Конечно, я сужу его несколько слишком строго, поскольку бо́льшую часть времени дом наш был тихим, пусть и не очень радостным, а вспышки отцовского гнева были опасны прежде всего их непредсказуемостью. Если в них и присутствовала некая система, мне ее обнаружить не удалось. Собственно говоря, это может свидетельствовать о том, что меня они не так уж и затрагивали. Как уже было сказано, я появился на домашней сцене с некоторым запозданием, а когда только-только начал задумываться над окружавшим меня миром, он взорвался, рассыпавшись в пыль.
Подобно всем младшим братьям, я одевался в обноски старшего. Кристофер был достаточно миниатюрен для того, чтобы я мог влезать в его одежду года через четыре после того, как он от нее отказывался, хотя лет мне было на восемь меньше.
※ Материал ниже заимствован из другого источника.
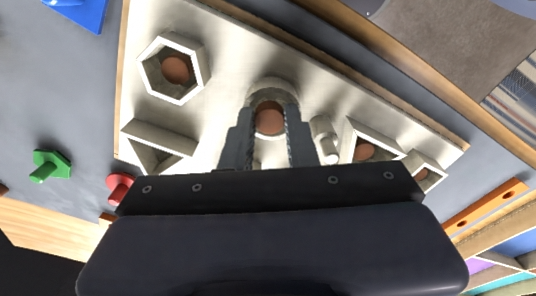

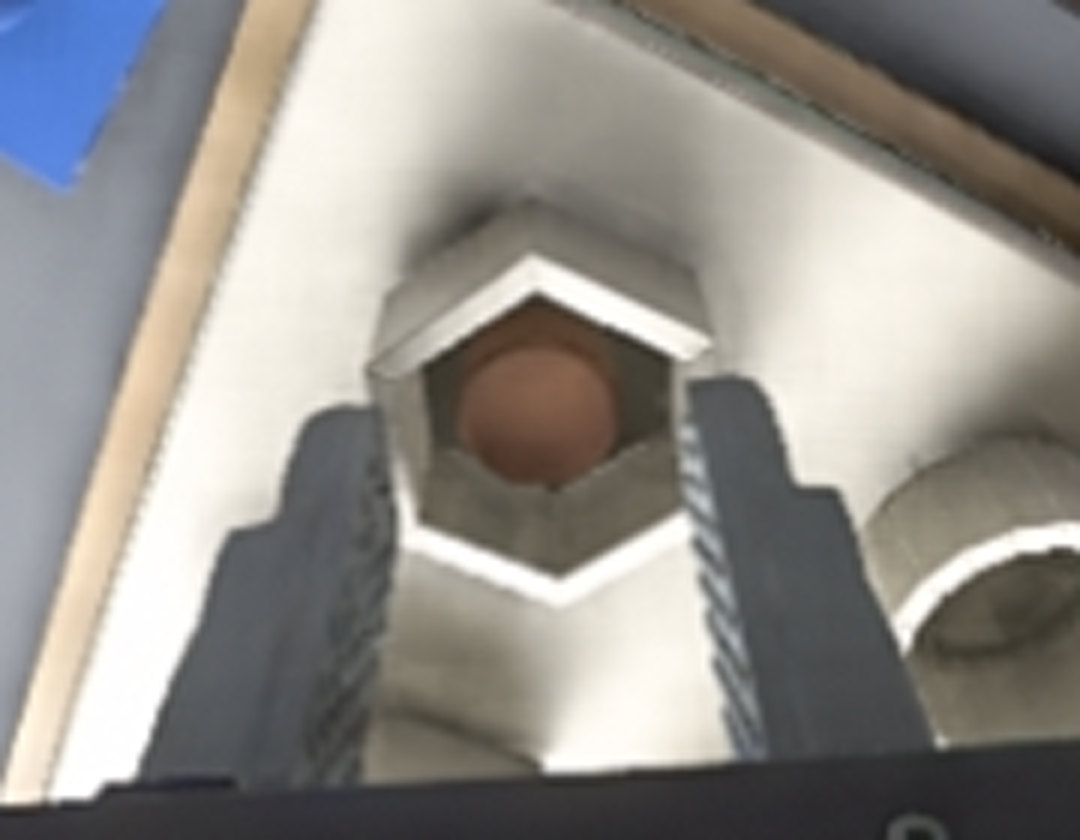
Начав зарабатывать приличные деньги, отец решил, что молодой человек должен раз в два года получать новый костюм для посещения церкви, и они с Крисом каждые два года стали совершать паломничества в уортовский "Бойс Таун". Там неизменно выбирался самый тяжелый, самый чесоточный костюм из всех, какие только можно вообразить, сущая фланелевая смирительная рубашка, которая затем доставалась мне – с торчащими нитками, линялыми подмышками и так далее. Я не возражал. Не ожидая ничего лучшего, я был доволен и этим.
Крис, поджарый, ловкий и смуглый, пошел в нашу мать (во всяком случае, внешне), на четверть гречанку. Вспомните фильм "Бунтарь без причины" – не Джеймса Дина, а его непоседливого дружка, которого играл юный Сол Минео. Я же был долговяз, косноязычен и мог полагаться только на милость моего растущего тела: координация у меня была никудышняя, я не умел бросить мяч так, чтобы он летел по прямой, не умел пробежаться, не запутавшись в собственных ногах. И всегда выглядел слишком высоким для моих лет. Мне потребовалось немалое время, чтобы научиться управлять собственным телом. К тому же до начала полового созревания я вообще никакого веса не набирал и потому в отрочестве выглядел широким анфас и до смешного узким в профиль – таким, точно меня только что вынули из-под гидравлического пресса.